The opening sentences also contain the novel's other major theme: the complexity and mystery of time. Throughout this book are countless, recurring variations on the theme of time. As a newcomer, Hans Castorp is exposed, first of all, to the thin air of the Berghof and the bizarre silhouettes of dense forests and snowcapped peaks surrounding it. Mann uses nature here to evoke new, unfamiliar feelings in Hans, feelings of vagueness and timelessness — feelings which will he intensified later on as he ventures higher into the regions of eternal snow and ice.

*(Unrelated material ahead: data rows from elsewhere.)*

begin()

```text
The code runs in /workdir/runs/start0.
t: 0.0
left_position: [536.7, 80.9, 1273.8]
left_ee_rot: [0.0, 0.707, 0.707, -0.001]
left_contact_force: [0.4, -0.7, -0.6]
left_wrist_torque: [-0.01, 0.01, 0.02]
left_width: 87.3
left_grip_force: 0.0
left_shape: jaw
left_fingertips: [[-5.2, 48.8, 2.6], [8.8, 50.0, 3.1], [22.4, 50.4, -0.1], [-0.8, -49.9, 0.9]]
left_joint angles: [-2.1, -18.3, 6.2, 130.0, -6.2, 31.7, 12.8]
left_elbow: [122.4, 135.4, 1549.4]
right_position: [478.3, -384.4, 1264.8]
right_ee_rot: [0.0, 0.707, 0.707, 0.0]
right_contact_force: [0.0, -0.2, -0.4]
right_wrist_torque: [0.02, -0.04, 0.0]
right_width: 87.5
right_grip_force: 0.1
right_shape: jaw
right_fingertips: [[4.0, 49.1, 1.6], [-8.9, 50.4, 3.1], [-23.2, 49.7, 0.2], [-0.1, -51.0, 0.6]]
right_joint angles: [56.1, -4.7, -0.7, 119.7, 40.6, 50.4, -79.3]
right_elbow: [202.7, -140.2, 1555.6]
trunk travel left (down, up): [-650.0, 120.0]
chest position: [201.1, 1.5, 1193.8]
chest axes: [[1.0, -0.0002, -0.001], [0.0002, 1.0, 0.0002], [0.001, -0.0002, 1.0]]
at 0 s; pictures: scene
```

Besides using nature to introduce the newcomer to the sanatorium, Mann also uses Joachim Ziemssen, Castorp's cousin. Unknowingly Joachim has taken on some of the characteristics of the mode of life at the Berghof. And, one thing in particular which confuses Hans about Joachim is the latter's concept of time. It strikes Hans that Joachim's sense of time is very haphazard. In fact, their conversation soon dwells on the nature of time, so treasured in the "world below" and so meaningless "up here" where there is little to demand its observance except the routine of taking one's temperature. These reflections on time now focus on the static quality of duration; soon, however, Mann will be concerned with the linear and circular aspects of time in the course of Castorp's growing self-awareness.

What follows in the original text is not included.